I'm trying to show that a piecewise function is one-to-one by showing that for all f(a) = f(b), a = b. The function is:
(x-2)/4 if x/2 is odd
-x/4 if x/2 is even.
I can show f(a) = f(b) implies a = b if a/2 and b/2 are both odd, and i can if they are both even.
Do i need to show f(a) = f(b) implies a = b for the case where a is even and b odd?
I would think i need to, because it should be for all a and b, but when i tried to i got
(a-2)/4 = -b/4 ==> a-2 = -b ==> a = -b+2.
so here it would not be true that f(a) = f(b) implies a = b and thus the function is not one-to-one.
I'm pretty sure that it is, though, and that i'm doing something wrong. The function is suppose to map positive even numbers to integers.
(f(2) = 0----------f(4) = -1--------f(6) = 1--------f(8) = -2....
Ok, I think I'm understanding your post about n = 1 - m now.
This is not possible as n will be a negative integer for all m.
But, this does not actually mean that the function is not one-to-one because we just showed f(a) /= f(b) if one is even and one is odd (a /= b).
So basically, f(a) = f(b) implies a = b for both even and both odd. For one of each, neither are true so that also maintains it is one-to-one. I believe.
Thank you for your help so far.
I would try to show this is onto by showing that each individual piece is onto.

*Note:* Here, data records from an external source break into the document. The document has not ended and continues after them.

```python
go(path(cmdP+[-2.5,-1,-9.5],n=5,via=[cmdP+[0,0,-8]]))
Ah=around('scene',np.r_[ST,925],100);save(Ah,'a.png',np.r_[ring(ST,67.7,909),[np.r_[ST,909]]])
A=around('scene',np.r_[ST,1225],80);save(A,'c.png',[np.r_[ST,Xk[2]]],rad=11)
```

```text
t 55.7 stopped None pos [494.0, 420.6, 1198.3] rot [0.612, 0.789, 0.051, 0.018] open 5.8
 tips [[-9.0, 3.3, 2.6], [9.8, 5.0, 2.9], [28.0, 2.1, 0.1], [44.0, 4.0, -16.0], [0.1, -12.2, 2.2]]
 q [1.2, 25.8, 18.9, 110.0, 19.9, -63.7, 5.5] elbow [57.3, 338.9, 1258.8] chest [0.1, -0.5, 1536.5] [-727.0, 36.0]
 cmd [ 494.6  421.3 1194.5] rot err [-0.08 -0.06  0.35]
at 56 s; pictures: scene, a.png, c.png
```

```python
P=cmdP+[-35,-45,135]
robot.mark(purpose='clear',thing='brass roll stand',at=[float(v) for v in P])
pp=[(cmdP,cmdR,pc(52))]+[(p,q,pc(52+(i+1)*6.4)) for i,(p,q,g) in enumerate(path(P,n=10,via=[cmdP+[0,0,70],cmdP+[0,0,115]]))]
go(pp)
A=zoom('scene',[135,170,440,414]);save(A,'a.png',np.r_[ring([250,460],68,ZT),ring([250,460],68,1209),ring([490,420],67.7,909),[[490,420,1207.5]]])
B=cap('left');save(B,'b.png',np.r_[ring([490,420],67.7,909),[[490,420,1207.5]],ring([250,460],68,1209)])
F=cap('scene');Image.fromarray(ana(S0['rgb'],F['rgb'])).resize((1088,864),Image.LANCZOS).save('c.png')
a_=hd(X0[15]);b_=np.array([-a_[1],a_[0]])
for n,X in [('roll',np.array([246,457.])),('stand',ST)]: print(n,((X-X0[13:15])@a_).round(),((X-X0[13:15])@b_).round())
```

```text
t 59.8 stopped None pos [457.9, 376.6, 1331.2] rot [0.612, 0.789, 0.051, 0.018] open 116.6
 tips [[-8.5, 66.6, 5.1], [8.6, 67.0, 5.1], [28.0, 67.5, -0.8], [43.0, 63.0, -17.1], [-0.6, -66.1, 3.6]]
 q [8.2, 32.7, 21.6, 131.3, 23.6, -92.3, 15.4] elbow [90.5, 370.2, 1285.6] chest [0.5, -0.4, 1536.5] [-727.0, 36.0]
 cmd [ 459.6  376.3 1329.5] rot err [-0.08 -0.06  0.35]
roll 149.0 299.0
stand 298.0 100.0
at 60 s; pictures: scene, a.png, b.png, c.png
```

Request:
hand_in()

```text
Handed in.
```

First, (x-2)/4 if x/2 is odd
so, f(e) = (e - 2) / 4
y = (e - 2) / 4
e = 4y - 2
Now i must show that for all y in Z, e is a positive even initeger. I'm thinking 4y - 2 ==> 2(2k - 2) ==> 2(g) g in Z.
The only problem is this only shows e is even, not positive.
similarly, for -x/4 if x/2 is even.
y = -e / 4
e = -4y.
Now i must show that for all y in Z, e is a positive even integer. I'm thinking -4y ==> 2(-2k) ==> 2(g), g in Z.
But again, this doesn't mean e is positive.